Gabriel followed willingly enough, but he could not avoid seeing the odd look Enda was giving him. And all the while he was thinking, We seem to be guests for the moment, but we could be prisoners again at any moment.
And just what is going on up on Rhynchus?
Chapter Fifteen
THREE DAYS WENT by, and they ate well enough. Gabriel even started to become inured to bugs. The morning when one nearly half a meter long ran over his boot and he merely looked down and said "Huh," Enda clapped her hands and hailed him a hero-and all the sesheyans around him had a good laugh at his expense. That, at least, Gabriel was getting used to. It surprised him what a cheerful people they were, down here in the dimness in their own proper environment. Sesheyan laughter that had so startled him at first because he had never heard its like, now seemed commonplace, and when he didn't hear it, he missed it.
The morning of the fourth day though, the day they were scheduled to "find" Sunshine, that laughter was missing when he woke up, and this struck Gabriel as very odd. He dressed and got up in a hurry, leaving Enda sleeping, and headed out of the leaf hut to see what was the matter.

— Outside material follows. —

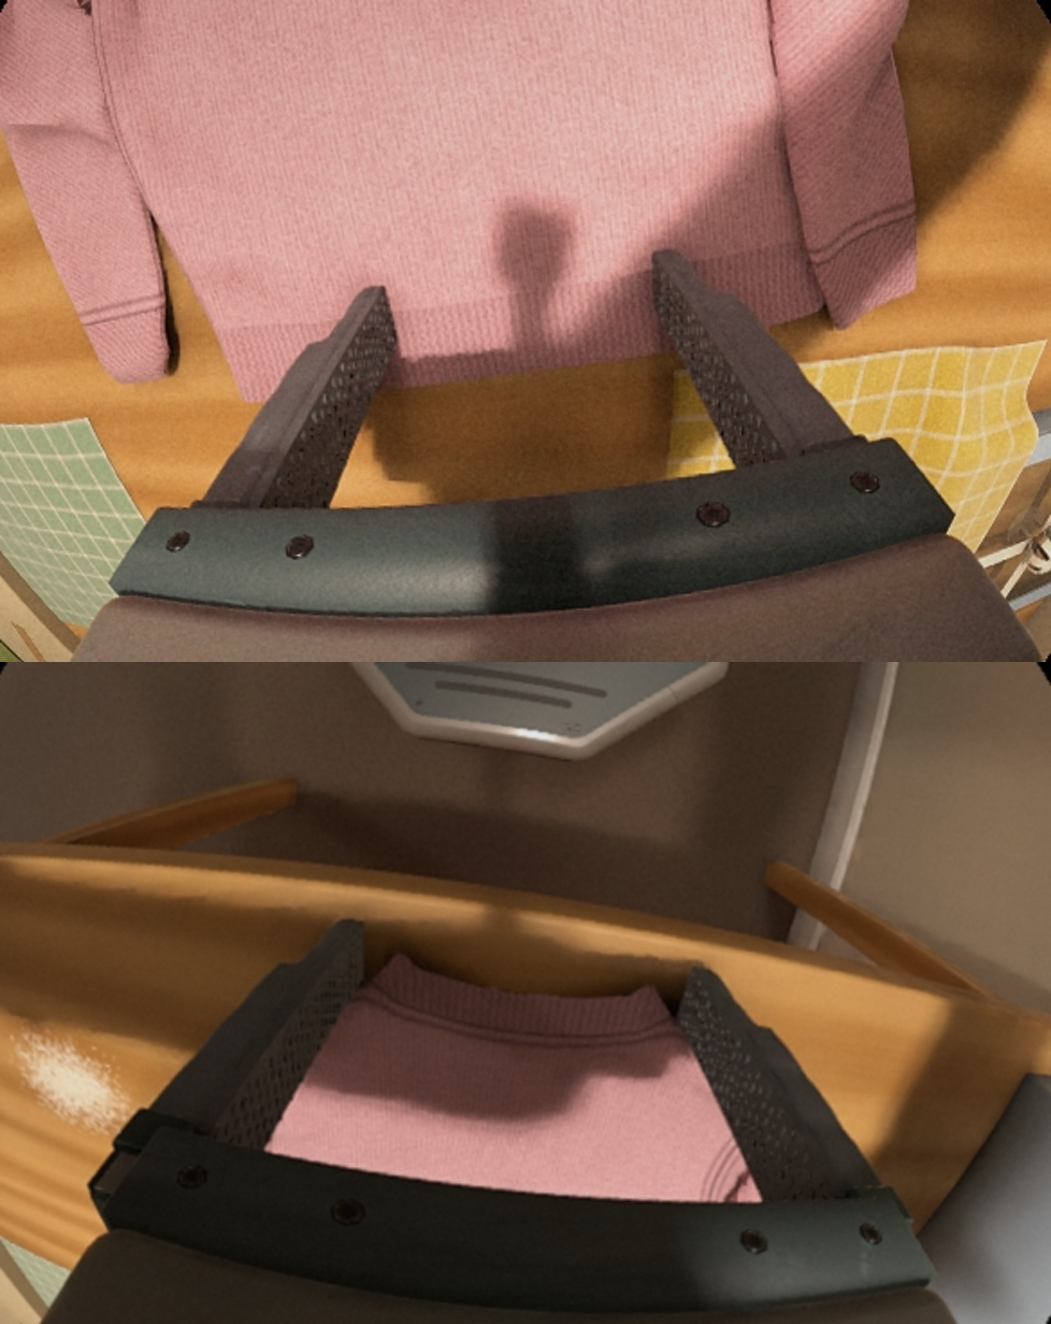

The encampment was very silent. Outside it, all the usual morning-period forest screeches and hoots were in full flower, but there were only a couple of sesheyans about. One of them, tending the low smoky fire that was kept smoored except when cooking was about to begin, was sitting on the ground, hunched up with her wings huddled around her, a posture so eloquent of fear or great distress that Gabriel went straight to her and bent down, saying, "Sister, what troubles you? And where is everybody?"
She looked up at hi
m mournfully-at that point Gabriel suddenly realized that she was one of the youngest of them-and said, "The Hunter may widely range, but sometimes the prey hunts him: and fear goes hunting the forests, and the dark between the stars:"
She choked her words off suddenly. It was an odd sound, for sesheyans normally always left you with the impression that the song of their conversation invariably had another verse that they might add at a moment's notice, or a year from now, but that they were never actually done. "But where did they all go?"
"Under the forest's shelter lie other places of landing:" she said. "News came from one of the nearer that one had returned untimely: he bore a-"
More broken staves, Gabriel thought. Those were evidence of a sesheyan about as upset as one could become. But what in the worlds could have-
He barely heard them coming. That he could hear them at all was evidence of several days in almost exclusively sesheyan company. Gabriel had a few seconds' warning anyway, before the clearing was full of sesheyans, many more than had routinely been using the encampment. Ondway was among them. His expression, as far as Gabriel could make it out, was very grim and dark. Behind him came several more sesheyans, silently carrying something on a plasteine sheet stretched between them. Gabriel went over to them, then saw what they carried on the sheet and stopped very still. He recognized certain things about the object immediately. The green-colored plastic e-suit, full, as he now knew, of that acidic gel, the dark armor in plates and patches over the suit, the terrible, blank protective helmet. The shape suggested strongly that there was no human inside. It was too broad in the shoulders and too thick in the leg.